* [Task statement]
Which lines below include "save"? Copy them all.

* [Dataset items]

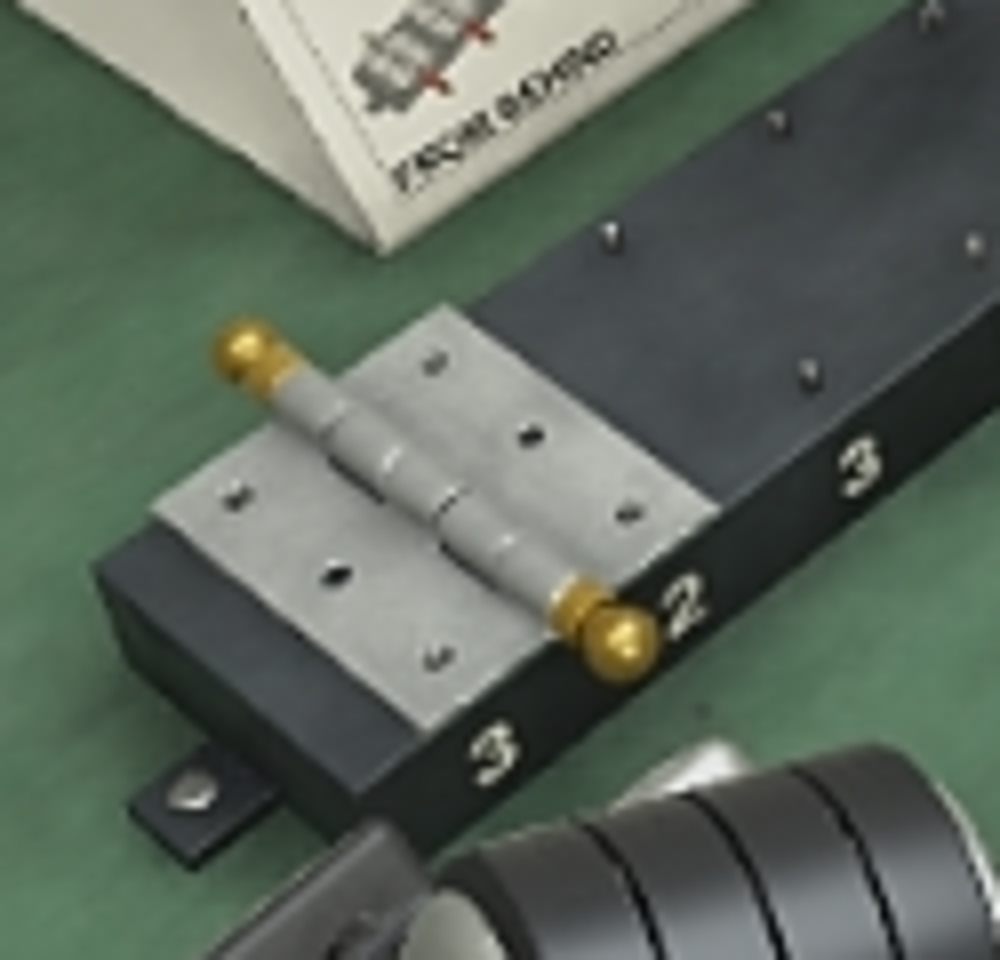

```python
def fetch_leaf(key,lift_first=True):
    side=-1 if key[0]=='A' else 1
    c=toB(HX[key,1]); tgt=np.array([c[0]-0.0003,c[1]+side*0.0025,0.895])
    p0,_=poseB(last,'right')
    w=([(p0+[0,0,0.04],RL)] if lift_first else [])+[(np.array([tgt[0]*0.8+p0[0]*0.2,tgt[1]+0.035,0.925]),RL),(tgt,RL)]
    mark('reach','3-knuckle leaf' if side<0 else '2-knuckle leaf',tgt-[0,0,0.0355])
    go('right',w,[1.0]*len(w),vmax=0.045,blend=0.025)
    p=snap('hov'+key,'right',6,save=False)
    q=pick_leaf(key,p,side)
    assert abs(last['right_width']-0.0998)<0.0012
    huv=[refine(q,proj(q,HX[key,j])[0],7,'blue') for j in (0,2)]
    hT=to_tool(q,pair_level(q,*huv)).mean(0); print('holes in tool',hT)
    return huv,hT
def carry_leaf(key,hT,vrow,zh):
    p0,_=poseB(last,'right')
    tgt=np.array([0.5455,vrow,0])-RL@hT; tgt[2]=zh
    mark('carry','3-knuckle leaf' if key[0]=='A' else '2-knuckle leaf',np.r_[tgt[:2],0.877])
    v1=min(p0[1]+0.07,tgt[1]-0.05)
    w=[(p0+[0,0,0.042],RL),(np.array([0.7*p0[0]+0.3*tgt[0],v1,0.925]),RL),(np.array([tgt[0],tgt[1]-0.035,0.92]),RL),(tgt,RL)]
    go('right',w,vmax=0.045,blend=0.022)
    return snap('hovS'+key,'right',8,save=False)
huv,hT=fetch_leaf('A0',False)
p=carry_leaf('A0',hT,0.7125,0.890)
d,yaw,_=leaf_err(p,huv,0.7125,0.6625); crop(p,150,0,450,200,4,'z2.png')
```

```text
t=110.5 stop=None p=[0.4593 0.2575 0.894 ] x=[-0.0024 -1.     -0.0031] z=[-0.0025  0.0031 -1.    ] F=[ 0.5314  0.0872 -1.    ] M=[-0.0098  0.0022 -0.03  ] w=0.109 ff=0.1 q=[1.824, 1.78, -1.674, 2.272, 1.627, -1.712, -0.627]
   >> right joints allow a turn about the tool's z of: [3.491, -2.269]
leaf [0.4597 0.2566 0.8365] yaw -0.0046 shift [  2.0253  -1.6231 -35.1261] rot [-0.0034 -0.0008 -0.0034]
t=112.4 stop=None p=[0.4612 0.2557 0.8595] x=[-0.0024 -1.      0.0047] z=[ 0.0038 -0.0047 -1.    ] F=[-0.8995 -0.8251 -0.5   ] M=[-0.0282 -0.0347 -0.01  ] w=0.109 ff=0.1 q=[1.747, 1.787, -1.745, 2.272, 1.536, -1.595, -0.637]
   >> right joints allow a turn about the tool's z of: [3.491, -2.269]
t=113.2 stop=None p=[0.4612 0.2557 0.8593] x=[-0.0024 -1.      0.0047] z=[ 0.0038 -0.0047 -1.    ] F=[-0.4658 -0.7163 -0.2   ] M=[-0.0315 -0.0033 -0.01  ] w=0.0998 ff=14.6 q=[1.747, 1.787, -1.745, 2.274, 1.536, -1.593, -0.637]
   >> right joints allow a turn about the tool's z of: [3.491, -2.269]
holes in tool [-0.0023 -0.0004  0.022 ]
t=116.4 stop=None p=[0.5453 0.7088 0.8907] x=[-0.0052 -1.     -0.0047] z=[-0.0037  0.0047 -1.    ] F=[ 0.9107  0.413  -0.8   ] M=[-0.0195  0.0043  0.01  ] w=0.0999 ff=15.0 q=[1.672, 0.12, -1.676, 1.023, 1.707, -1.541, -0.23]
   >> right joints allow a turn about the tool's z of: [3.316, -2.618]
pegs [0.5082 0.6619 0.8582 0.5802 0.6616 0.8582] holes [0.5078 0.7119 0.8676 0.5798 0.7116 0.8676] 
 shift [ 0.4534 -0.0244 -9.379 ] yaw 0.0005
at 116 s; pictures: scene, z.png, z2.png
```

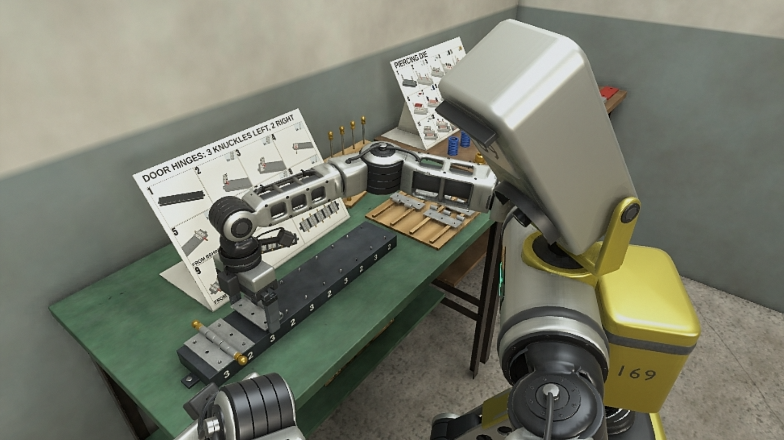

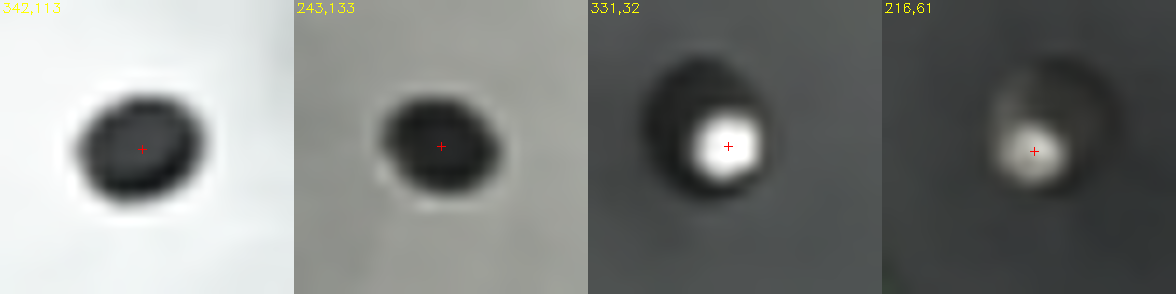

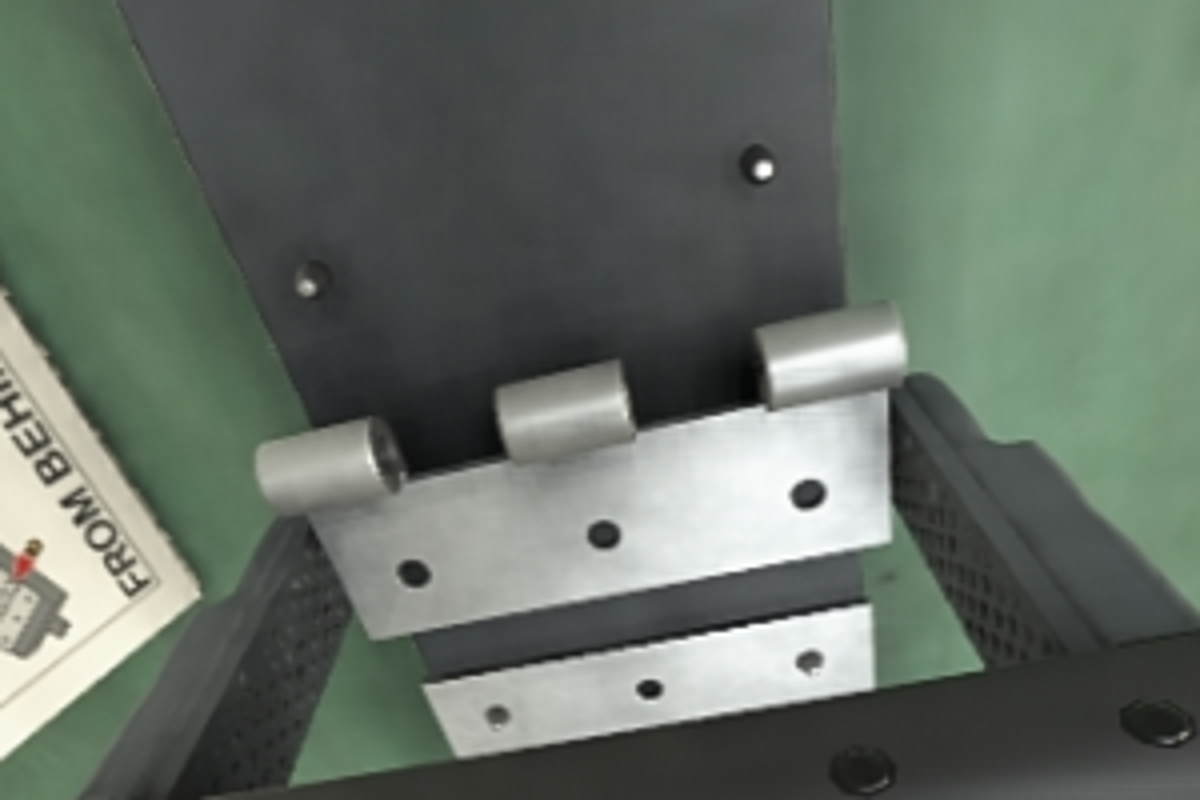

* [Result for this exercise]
    p=snap('hov'+key,'right',6,save=False)
    return snap('hovS'+key,'right',8,save=False)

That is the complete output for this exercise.